I’ve been studying our earliest Unitarian predecessors and have found in their stories remarkable examples of courage – courage in a religious context, what we might call “spiritual courage”. So, I’ll ask you to indulge me for a bit, as we travel back to the 16th century, Reader’s Digest version.
Very frightening things are happening. The Gutenberg press has allowed for the wide scale printing of the bible, so people outside the Catholic Church hierarchy can actually read it! The protestant reformation has begun. The Renaissance in literature, arts and sciences has begun. Those scary Humanists have started studying things.
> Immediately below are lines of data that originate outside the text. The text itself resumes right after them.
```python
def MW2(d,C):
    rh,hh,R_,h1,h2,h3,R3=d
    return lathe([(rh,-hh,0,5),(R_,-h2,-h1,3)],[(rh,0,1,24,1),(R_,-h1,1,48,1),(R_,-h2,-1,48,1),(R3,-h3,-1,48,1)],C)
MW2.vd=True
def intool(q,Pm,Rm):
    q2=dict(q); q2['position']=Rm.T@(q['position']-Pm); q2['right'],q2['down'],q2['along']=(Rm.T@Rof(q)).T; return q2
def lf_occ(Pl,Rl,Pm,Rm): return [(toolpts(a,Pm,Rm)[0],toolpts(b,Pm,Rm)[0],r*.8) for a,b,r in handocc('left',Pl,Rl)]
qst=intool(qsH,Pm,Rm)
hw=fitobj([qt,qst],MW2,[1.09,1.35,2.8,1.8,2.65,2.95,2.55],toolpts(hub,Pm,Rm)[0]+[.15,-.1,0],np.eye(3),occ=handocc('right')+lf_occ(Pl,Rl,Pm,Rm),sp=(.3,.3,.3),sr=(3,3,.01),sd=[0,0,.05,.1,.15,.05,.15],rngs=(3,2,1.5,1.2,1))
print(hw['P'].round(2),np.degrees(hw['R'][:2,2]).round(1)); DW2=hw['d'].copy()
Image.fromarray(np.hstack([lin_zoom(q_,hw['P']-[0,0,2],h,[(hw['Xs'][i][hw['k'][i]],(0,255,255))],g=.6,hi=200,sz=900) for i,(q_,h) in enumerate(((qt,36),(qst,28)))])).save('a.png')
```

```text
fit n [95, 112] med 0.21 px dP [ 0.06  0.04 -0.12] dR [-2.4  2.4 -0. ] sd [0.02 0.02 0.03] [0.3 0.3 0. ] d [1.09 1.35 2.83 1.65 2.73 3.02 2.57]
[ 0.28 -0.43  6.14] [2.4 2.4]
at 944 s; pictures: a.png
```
Now, all of this is a great threat to the Catholic Church, so the Inquisition is in full force also.
It is a time when the power and wealth of governments and that of the Church are tightly intertwined, and biblical interpretation, doctrine, has been a major role of the Church in this power structure.
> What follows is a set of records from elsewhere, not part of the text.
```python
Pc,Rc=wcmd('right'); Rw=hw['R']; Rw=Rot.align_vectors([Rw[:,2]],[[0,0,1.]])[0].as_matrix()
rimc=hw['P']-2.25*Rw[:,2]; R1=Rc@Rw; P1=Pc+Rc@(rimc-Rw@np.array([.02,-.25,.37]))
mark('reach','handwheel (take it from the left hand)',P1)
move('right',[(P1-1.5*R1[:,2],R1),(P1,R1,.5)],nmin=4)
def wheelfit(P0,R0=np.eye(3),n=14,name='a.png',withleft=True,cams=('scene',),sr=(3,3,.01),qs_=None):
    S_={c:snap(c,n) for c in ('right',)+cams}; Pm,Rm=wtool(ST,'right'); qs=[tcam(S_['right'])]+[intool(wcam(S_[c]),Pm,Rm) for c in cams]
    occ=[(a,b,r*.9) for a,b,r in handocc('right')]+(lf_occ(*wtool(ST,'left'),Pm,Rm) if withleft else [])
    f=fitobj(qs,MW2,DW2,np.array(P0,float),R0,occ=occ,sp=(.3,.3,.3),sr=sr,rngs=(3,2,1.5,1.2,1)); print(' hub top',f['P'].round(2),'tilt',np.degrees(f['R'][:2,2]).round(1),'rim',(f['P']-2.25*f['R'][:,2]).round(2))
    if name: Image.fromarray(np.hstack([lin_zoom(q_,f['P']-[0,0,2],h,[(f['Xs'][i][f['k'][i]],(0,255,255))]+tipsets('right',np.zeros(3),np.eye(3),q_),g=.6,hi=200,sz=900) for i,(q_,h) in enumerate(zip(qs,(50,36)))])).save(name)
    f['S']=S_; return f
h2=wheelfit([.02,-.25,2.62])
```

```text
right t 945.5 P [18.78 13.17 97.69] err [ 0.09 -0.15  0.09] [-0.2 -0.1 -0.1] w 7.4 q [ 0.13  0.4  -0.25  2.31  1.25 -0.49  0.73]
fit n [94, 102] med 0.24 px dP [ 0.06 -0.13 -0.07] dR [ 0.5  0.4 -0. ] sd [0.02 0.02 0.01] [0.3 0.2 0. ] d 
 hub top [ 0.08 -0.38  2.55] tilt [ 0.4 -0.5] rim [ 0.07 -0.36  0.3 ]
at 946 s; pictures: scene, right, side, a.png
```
So, to protect their own influence (not to mention to avoid becoming victims of the inquisition themselves), the leaders of the larger reformation movements have expressed their differences with the church as points of practice, not essential doctrine.
Into this volatile situation, a book appears, On the Errors of the Trinity, by a Spanish Scholar in his early twenties named Michael Servetus, questioning one of the sacred creeds of the Church – God in Trinity; the Father, Son and Holy Ghost.
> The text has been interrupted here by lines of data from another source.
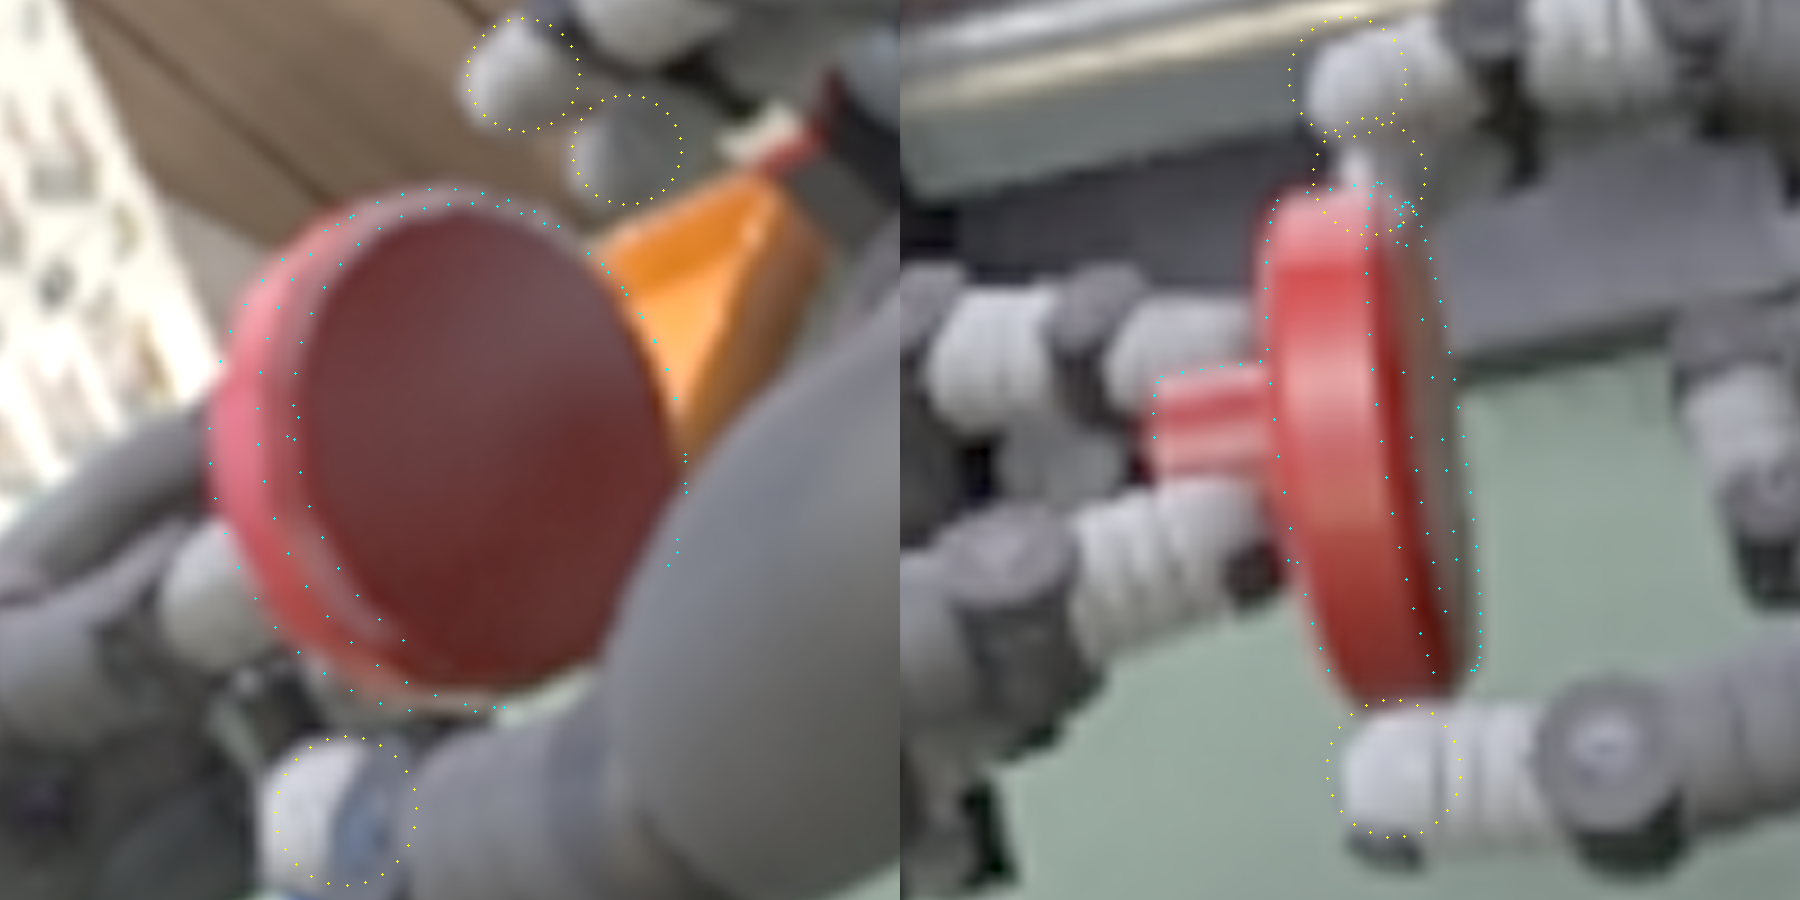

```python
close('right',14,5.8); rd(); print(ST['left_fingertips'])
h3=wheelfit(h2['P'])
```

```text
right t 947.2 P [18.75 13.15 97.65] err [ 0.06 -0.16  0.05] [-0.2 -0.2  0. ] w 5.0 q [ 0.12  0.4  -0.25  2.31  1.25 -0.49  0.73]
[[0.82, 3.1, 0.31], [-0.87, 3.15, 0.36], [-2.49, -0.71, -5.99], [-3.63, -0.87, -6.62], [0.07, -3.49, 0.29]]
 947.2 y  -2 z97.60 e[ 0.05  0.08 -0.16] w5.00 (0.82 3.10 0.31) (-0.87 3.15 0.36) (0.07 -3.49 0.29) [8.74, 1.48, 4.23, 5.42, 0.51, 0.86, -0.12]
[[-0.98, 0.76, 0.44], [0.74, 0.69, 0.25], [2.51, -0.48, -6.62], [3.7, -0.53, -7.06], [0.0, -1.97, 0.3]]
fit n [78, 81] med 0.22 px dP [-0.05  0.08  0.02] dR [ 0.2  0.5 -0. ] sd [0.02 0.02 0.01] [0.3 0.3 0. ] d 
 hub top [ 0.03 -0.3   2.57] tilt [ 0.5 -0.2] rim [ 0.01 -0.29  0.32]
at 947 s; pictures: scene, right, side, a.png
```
The year was 1531, and young Servetus had published his book hoping to convert the Reformers to his position that there was but one eternal God. His hopes were dashed. The Reformers quickly reaffirmed the Trinity. After trying and failing again with a second book, Servetus realized his books had put him in danger, changed his name and went into hiding in Lyons, France. He eventually become a medical doctor and is even mentioned in medical history texts for having elucidated the pulmonary circulatory system – like a good proto-Unitarian, he couldn’t be satisfied with only one field of excellence.
However, also like a good proto-Unitarian, Servetus had a little trouble letting go of things, and so, 15 years later, in 1546, he began another book AND, using his assumed name, struck up a correspondence debating theology with none other than John Calvin, the influential Protestant reformer who had established a powerbase in Geneva.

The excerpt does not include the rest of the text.